Time down here was not a sinecure. Up there it was boring but down here it was… no, in the end, it was boring too. At first, it was promising—she could experience Hell from the fresh perspective of a tormented soul. Mental torture evolved over time, drawing inspiration mainly from humans. Demons toyed with her, crafting illusions of hope or joy—only to crush her all the more afterwards. It was wonky, Crowziel can’t lie on that. But it was sometimes so complex and elaborate that even she lost track of what she was. She lost track of the time spent in her personal-optimised-for-displeasure-place™. Physical torture quickly became redundant. They slashed, broke, burned, poked, cut, bit, whatever harm they could inflict. Only to do it again, and again. They would pause, look at your reaction and there are three possibilities from there. Either you would react like a brat and they’d continue, or you beg for a relief and they would continue or you don’t react anymore and they continue. Crowziel vaguely recalled an era when they forced her to consume anything—lava, spikes, poison, another person, metal, salmon, sink leftovers, compromising documents, even an entire plane and, of course, real human fermented food in all its dreadful forms. As surprising as it can be, on a being like Crowziel the experience turned out to be extremely painful. It was probably because she had never had to “eat” before that. And it was not only the ingestion of food that was degrading and painful. And so, her body, despite or because of the human envelope™, was in pain. The 300 years of documentation she had to fill by blood to review it was the cherry on top. She had always thought it was something her keeper was supposed to sort out, not her. But according to Form 616-B, her suffering quota was insufficient for an entity of her rank. Consequently, before she was able to finish, she had been transferred. It only required a simple 20 000 pages file processing. Surprisingly, after centuries, the pain in question is still deeply present in everything you do, speaking or thinking included. Nevertheless, the impact of it became dull. You get accustomed to it.
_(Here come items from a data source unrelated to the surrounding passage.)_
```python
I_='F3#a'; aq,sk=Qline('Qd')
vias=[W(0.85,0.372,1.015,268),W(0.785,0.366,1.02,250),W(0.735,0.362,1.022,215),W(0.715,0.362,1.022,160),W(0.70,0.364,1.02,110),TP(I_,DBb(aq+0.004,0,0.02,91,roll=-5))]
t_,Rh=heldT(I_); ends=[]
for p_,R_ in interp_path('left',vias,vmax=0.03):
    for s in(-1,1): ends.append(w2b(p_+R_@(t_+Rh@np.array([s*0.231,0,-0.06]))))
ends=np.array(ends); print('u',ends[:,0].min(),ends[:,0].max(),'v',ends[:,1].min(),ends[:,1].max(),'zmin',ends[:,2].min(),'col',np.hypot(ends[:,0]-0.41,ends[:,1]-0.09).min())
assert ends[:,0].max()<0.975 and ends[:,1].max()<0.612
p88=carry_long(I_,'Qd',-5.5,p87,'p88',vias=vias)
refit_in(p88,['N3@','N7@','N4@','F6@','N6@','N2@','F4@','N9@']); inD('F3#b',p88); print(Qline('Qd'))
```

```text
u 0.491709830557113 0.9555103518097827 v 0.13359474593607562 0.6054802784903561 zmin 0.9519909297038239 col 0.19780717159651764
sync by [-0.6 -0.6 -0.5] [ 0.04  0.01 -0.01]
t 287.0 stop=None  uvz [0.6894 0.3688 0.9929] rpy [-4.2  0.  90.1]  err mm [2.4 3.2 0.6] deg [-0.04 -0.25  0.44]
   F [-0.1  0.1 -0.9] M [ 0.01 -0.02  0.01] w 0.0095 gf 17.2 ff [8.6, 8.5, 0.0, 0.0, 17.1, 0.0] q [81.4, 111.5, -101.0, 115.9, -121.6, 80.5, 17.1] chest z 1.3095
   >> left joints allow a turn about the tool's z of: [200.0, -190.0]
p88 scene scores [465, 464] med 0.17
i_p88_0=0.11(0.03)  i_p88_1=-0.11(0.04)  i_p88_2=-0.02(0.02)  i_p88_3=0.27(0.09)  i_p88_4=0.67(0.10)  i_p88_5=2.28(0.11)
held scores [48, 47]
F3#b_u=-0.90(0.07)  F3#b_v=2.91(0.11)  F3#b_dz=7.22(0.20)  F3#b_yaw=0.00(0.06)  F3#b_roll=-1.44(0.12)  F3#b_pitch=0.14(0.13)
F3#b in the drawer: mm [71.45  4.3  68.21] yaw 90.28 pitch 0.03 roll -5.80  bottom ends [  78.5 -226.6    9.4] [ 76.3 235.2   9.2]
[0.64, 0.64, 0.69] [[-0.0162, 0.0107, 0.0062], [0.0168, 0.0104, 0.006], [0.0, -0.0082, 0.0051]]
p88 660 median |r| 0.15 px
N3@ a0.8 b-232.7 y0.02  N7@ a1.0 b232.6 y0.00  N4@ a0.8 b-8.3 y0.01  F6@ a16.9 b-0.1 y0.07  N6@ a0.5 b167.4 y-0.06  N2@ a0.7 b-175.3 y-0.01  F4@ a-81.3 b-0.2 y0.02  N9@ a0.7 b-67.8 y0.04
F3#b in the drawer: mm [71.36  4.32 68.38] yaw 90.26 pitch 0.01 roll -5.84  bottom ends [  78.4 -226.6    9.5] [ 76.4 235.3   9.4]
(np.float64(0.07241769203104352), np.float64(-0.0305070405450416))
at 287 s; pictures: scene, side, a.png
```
In the end, Hell became as boring a Heaven.

And today was a strange non-day, nobody had shown up for ages then they moved her to an Interrogation chamber. The room was a black cube disturbingly without any details. So, it was probably an intensive psychological torture non-day. Interrogation in Hell meant torture. Everything in hell meant torture anyways. Dante was too kind in his journal compared to reality. In Hell Interrogation meant they wanted to check the torture was still necessary. If you were too far gone, you were sent to the place of the damned and vanished after that. It was a solution initiated pretty fast near the beginning of Hell due to the popularity of the place and the limitation of qualified employees. You can try to lie, fake your dullness, but lying here was so deeply inscribed in every smallest molecule that failure was inevitable.

Anyway, Crowziel was installed uncomfortably on a plank, slightly inclined to put her upside down, just hanging by her tied ankles and wrists. It had been hours since the imps had dropped her here.

“Few more hours and your head will be redder than my skin,” the Interrogator remarked coldly.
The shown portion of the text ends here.